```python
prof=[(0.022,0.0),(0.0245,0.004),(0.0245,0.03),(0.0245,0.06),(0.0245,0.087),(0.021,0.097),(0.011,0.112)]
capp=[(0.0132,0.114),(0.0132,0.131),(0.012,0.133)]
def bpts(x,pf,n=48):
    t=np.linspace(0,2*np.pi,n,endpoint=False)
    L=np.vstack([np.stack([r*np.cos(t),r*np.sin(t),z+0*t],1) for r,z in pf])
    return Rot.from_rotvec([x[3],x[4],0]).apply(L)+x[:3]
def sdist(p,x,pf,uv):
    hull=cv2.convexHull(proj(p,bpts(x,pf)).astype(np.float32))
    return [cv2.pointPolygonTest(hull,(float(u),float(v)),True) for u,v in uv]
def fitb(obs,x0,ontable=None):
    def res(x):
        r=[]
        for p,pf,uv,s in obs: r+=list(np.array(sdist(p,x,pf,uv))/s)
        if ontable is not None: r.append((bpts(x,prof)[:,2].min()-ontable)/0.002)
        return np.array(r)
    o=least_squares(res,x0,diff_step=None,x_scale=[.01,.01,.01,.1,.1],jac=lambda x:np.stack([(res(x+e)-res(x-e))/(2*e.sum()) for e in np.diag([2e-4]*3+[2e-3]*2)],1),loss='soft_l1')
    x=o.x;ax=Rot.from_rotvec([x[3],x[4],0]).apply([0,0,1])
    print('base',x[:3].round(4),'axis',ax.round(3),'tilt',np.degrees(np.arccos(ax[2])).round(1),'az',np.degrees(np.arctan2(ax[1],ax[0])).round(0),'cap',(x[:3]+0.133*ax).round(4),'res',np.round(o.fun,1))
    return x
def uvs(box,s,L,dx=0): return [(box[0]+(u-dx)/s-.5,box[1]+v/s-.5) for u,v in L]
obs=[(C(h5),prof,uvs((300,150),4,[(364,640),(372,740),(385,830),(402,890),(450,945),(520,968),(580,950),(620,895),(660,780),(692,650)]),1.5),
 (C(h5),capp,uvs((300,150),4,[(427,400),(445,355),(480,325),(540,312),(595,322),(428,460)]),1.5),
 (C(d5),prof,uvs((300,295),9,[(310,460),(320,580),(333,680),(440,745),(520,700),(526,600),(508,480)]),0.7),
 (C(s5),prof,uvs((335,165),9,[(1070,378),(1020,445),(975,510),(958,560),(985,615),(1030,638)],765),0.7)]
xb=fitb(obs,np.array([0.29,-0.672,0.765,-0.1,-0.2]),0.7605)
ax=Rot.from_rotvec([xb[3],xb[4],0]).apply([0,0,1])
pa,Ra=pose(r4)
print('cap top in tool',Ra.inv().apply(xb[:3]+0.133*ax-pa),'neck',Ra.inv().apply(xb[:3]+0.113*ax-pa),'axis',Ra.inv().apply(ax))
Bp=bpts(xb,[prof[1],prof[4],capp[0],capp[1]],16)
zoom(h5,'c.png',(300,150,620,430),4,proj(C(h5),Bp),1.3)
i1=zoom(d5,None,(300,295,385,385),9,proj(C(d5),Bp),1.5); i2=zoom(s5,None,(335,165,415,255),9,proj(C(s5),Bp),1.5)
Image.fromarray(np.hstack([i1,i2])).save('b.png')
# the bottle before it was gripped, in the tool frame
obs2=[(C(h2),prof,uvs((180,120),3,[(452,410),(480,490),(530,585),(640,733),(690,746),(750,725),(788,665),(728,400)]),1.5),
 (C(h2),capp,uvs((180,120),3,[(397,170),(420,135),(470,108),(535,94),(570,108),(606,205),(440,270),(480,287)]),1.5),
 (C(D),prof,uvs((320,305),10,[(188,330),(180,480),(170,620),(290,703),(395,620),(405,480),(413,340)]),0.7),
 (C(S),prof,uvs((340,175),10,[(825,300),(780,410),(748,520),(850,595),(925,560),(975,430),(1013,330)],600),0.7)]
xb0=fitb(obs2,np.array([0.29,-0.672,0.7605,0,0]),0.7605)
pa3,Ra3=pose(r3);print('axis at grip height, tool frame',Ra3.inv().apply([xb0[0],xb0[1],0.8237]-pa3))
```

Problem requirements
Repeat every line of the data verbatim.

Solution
```python
prof=[(0.022,0.0),(0.0245,0.004),(0.0245,0.03),(0.0245,0.06),(0.0245,0.087),(0.021,0.097),(0.011,0.112)]
capp=[(0.0132,0.114),(0.0132,0.131),(0.012,0.133)]
def bpts(x,pf,n=48):
    t=np.linspace(0,2*np.pi,n,endpoint=False)
    L=np.vstack([np.stack([r*np.cos(t),r*np.sin(t),z+0*t],1) for r,z in pf])
    return Rot.from_rotvec([x[3],x[4],0]).apply(L)+x[:3]
def sdist(p,x,pf,uv):
    hull=cv2.convexHull(proj(p,bpts(x,pf)).astype(np.float32))
    return [cv2.pointPolygonTest(hull,(float(u),float(v)),True) for u,v in uv]
def fitb(obs,x0,ontable=None):
    def res(x):
        r=[]
        for p,pf,uv,s in obs: r+=list(np.array(sdist(p,x,pf,uv))/s)
        if ontable is not None: r.append((bpts(x,prof)[:,2].min()-ontable)/0.002)
        return np.array(r)
    o=least_squares(res,x0,diff_step=None,x_scale=[.01,.01,.01,.1,.1],jac=lambda x:np.stack([(res(x+e)-res(x-e))/(2*e.sum()) for e in np.diag([2e-4]*3+[2e-3]*2)],1),loss='soft_l1')
    x=o.x;ax=Rot.from_rotvec([x[3],x[4],0]).apply([0,0,1])
    print('base',x[:3].round(4),'axis',ax.round(3),'tilt',np.degrees(np.arccos(ax[2])).round(1),'az',np.degrees(np.arctan2(ax[1],ax[0])).round(0),'cap',(x[:3]+0.133*ax).round(4),'res',np.round(o.fun,1))
    return x
def uvs(box,s,L,dx=0): return [(box[0]+(u-dx)/s-.5,box[1]+v/s-.5) for u,v in L]
obs=[(C(h5),prof,uvs((300,150),4,[(364,640),(372,740),(385,830),(402,890),(450,945),(520,968),(580,950),(620,895),(660,780),(692,650)]),1.5),
 (C(h5),capp,uvs((300,150),4,[(427,400),(445,355),(480,325),(540,312),(595,322),(428,460)]),1.5),
 (C(d5),prof,uvs((300,295),9,[(310,460),(320,580),(333,680),(440,745),(520,700),(526,600),(508,480)]),0.7),
 (C(s5),prof,uvs((335,165),9,[(1070,378),(1020,445),(975,510),(958,560),(985,615),(1030,638)],765),0.7)]
xb=fitb(obs,np.array([0.29,-0.672,0.765,-0.1,-0.2]),0.7605)
ax=Rot.from_rotvec([xb[3],xb[4],0]).apply([0,0,1])
pa,Ra=pose(r4)
print('cap top in tool',Ra.inv().apply(xb[:3]+0.133*ax-pa),'neck',Ra.inv().apply(xb[:3]+0.113*ax-pa),'axis',Ra.inv().apply(ax))
Bp=bpts(xb,[prof[1],prof[4],capp[0],capp[1]],16)
zoom(h5,'c.png',(300,150,620,430),4,proj(C(h5),Bp),1.3)
i1=zoom(d5,None,(300,295,385,385),9,proj(C(d5),Bp),1.5); i2=zoom(s5,None,(335,165,415,255),9,proj(C(s5),Bp),1.5)
Image.fromarray(np.hstack([i1,i2])).save('b.png')
# the bottle before it was gripped, in the tool frame
obs2=[(C(h2),prof,uvs((180,120),3,[(452,410),(480,490),(530,585),(640,733),(690,746),(750,725),(788,665),(728,400)]),1.5),
 (C(h2),capp,uvs((180,120),3,[(397,170),(420,135),(470,108),(535,94),(570,108),(606,205),(440,270),(480,287)]),1.5),
 (C(D),prof,uvs((320,305),10,[(188,330),(180,480),(170,620),(290,703),(395,620),(405,480),(413,340)]),0.7),
 (C(S),prof,uvs((340,175),10,[(825,300),(780,410),(748,520),(850,595),(925,560),(975,430),(1013,330)],600),0.7)]
xb0=fitb(obs2,np.array([0.29,-0.672,0.7605,0,0]),0.7605)
pa3,Ra3=pose(r3);print('axis at grip height, tool frame',Ra3.inv().apply([xb0[0],xb0[1],0.8237]-pa3))
```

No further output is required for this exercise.